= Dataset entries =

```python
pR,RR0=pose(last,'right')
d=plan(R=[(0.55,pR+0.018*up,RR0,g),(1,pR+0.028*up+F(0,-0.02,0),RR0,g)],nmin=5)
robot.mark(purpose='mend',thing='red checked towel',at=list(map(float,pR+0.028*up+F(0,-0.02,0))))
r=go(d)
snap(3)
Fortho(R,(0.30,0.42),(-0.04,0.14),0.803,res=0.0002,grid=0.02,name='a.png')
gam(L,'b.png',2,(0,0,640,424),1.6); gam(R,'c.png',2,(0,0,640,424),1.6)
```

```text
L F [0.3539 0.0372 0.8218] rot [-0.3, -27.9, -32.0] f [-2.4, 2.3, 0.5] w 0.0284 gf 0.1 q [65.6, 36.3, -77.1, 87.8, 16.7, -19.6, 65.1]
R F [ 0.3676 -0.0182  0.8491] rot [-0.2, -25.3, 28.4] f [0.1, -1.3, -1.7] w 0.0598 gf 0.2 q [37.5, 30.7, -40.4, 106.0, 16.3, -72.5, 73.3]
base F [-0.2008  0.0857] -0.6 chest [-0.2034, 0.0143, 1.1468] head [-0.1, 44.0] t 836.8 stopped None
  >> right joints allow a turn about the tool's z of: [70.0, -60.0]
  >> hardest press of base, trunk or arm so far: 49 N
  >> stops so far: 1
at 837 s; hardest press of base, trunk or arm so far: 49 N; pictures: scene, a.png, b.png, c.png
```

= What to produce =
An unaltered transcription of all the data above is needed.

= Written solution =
```python
pR,RR0=pose(last,'right')
d=plan(R=[(0.55,pR+0.018*up,RR0,g),(1,pR+0.028*up+F(0,-0.02,0),RR0,g)],nmin=5)
robot.mark(purpose='mend',thing='red checked towel',at=list(map(float,pR+0.028*up+F(0,-0.02,0))))
r=go(d)
snap(3)
Fortho(R,(0.30,0.42),(-0.04,0.14),0.803,res=0.0002,grid=0.02,name='a.png')
gam(L,'b.png',2,(0,0,640,424),1.6); gam(R,'c.png',2,(0,0,640,424),1.6)
```

```text
L F [0.3539 0.0372 0.8218] rot [-0.3, -27.9, -32.0] f [-2.4, 2.3, 0.5] w 0.0284 gf 0.1 q [65.6, 36.3, -77.1, 87.8, 16.7, -19.6, 65.1]
R F [ 0.3676 -0.0182  0.8491] rot [-0.2, -25.3, 28.4] f [0.1, -1.3, -1.7] w 0.0598 gf 0.2 q [37.5, 30.7, -40.4, 106.0, 16.3, -72.5, 73.3]
base F [-0.2008  0.0857] -0.6 chest [-0.2034, 0.0143, 1.1468] head [-0.1, 44.0] t 836.8 stopped None
  >> right joints allow a turn about the tool's z of: [70.0, -60.0]
  >> hardest press of base, trunk or arm so far: 49 N
  >> stops so far: 1
at 837 s; hardest press of base, trunk or arm so far: 49 N; pictures: scene, a.png, b.png, c.png
```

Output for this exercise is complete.